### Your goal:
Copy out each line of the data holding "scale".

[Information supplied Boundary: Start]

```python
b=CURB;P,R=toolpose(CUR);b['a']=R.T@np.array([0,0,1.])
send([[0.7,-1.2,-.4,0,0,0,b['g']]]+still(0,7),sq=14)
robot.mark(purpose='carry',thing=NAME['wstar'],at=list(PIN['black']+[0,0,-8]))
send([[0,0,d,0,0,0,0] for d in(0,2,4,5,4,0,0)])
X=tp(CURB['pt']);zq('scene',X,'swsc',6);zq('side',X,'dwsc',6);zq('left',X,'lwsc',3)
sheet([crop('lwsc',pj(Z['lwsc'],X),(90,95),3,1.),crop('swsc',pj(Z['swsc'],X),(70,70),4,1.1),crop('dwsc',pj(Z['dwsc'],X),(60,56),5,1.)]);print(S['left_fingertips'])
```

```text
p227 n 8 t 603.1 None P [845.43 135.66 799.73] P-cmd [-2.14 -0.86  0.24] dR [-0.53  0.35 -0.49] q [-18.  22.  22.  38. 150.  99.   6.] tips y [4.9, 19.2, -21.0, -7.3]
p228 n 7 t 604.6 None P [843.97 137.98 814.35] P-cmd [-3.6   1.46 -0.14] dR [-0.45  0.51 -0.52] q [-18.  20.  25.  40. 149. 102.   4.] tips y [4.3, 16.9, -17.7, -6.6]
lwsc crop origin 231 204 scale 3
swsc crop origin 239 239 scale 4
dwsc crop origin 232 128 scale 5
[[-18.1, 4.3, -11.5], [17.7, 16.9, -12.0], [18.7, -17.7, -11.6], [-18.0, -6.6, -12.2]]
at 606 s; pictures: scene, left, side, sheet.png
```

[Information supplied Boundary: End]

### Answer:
lwsc crop origin 231 204 scale 3
swsc crop origin 239 239 scale 4
dwsc crop origin 232 128 scale 5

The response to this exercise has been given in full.